Já a ausência de recolhimento do ICMS/ST é diferente. No regime de substituição tributária, a nota fiscal é emitida com o destaque do ICMS-Próprio, como descrito acima, acrescido do destaque do ICMS/ST devido pelo adquirente (substituído) na operação seguinte, mas que, pela sistemática da substituição tributária, é antecipado, mediante o desconto pelo substituto tributário que fica responsável pelo recolhimento em favor do substituído. O valor destacado de ICMS/ST é do terceiro (substituído) e, por isso, quando não é recolhido, configura exatamente o crime contra a ordem tributária.

Por serem situações diversas, a sistemática de recolhimento do ICMS-Próprio e do ICMS/ST não se confunde, e a criminalização da ausência de recolhimento do ICMS/ST não se equipara a mera inadimplência do recolhimento do ICMS-Próprio.

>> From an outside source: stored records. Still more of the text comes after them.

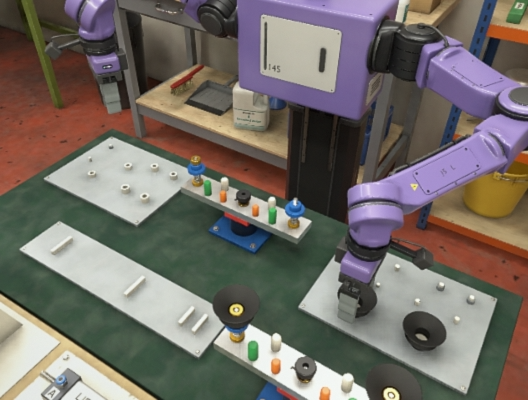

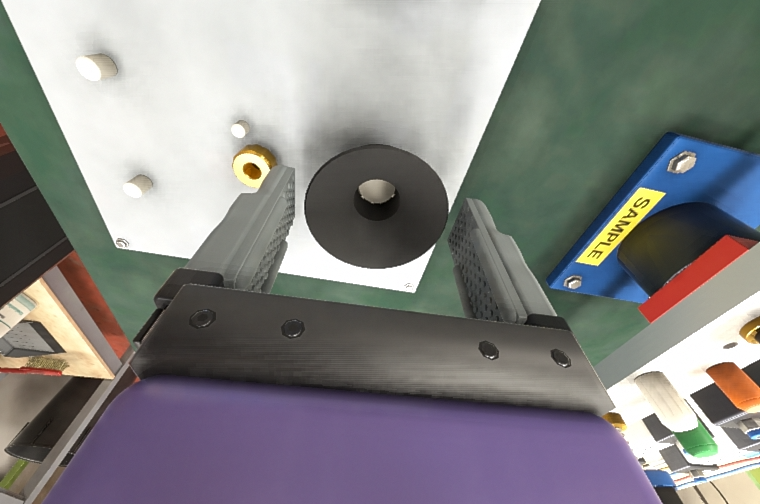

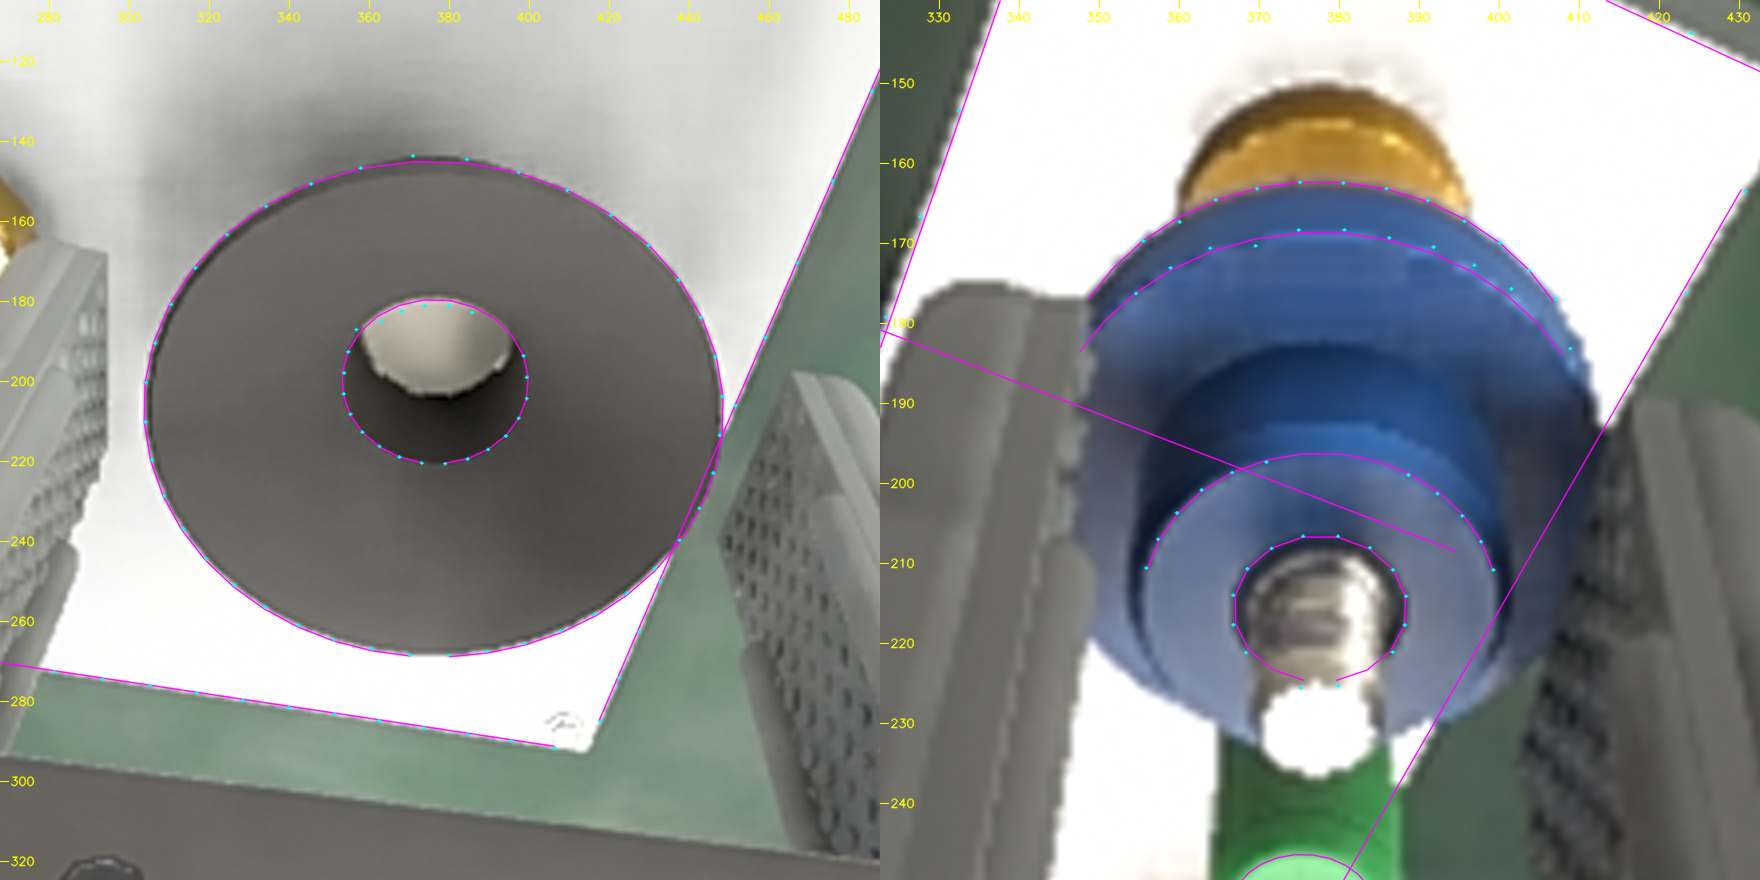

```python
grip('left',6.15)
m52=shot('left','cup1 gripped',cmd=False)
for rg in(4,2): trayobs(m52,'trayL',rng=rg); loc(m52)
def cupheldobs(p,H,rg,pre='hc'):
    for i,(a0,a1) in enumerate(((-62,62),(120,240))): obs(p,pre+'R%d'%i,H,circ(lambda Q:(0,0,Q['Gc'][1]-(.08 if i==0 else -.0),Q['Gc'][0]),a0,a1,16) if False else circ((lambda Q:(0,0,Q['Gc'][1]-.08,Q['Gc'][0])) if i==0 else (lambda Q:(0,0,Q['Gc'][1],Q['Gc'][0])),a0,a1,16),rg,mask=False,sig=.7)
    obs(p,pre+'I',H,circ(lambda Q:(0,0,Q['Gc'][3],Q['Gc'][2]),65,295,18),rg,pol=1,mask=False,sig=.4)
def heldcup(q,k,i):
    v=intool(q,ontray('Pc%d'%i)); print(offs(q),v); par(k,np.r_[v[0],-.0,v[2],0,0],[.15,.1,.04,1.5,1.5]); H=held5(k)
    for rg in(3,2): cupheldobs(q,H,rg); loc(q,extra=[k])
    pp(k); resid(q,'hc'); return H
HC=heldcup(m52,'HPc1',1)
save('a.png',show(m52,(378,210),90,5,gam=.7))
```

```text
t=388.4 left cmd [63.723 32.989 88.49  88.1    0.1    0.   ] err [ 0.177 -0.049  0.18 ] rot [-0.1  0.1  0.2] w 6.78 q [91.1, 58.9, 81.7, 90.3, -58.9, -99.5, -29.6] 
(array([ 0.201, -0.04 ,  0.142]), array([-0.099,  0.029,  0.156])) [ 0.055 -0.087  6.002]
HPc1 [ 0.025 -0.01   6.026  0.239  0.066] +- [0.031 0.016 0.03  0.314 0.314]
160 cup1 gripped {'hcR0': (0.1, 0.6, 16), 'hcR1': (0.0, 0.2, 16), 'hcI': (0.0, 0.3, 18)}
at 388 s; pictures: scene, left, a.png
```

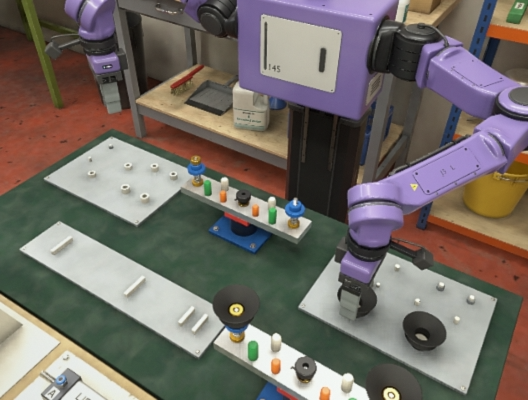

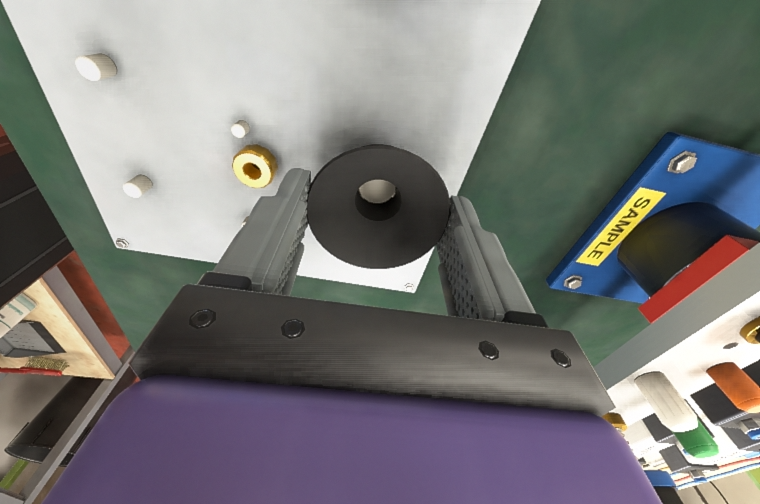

Vale salientar que, ao contrário do que constou da decisão da 3ª Seção do STJ, o julgamento que afastou a incidência do ICMS das bases de cálculo de PIS/Cofins pelo STF (RE 574.706) não modifica esses argumentos nem tem o condão de criminalizar o não recolhimento do ICMS-Próprio declarado e não pago.

Na oportunidade, o STF reconheceu que o valor do ICMS destacado na nota fiscal não é “receita” do contribuinte e não integra o seu patrimônio, representando mero ingresso financeiro a ser escriturado para posterior apuração do imposto devido. Por ser apurado na escrita fiscal e declarado em GIA, o débito de ICMS é do contribuinte e, caso eventualmente não seja recolhido, não configura apropriação indébita tributária, mas apenas mera inadimplência do contribuinte que não pode ser criminalizada.

Nossos argumentos ficam mais fortes considerando o fato de que o contribuinte que declarou o tributo e, de boa-fé, não efetuou seu recolhimento — por motivos diversos, tais como ausência de caixa, crise financeira, priorização do pagamento de funcionários — não pode ser tratado como o criminoso que sonega, deixa de prestar informações ao Fisco, tentando burlar o sistema mediante fraude, dolo ou simulação. A primeira hipótese é a mera inadimplência tributária que não pode ser criminalizada por ausência de tipificação legal, enquanto a segunda representa crime à ordem tributária e deve ser penalizada nos exatos termos previstos na Lei 8.137/90.

Portanto, a decisão da 3ª Seção do STJ, acompanhada de inúmeros outros precedentes que vêm caminhando no mesmo sentido, precisa ser revista, seja pela Corte Especial do STJ, seja pelo STF, pois o equívoco de criminalizar o mero inadimplemento tributário não representa forma de fazer justiça neste país.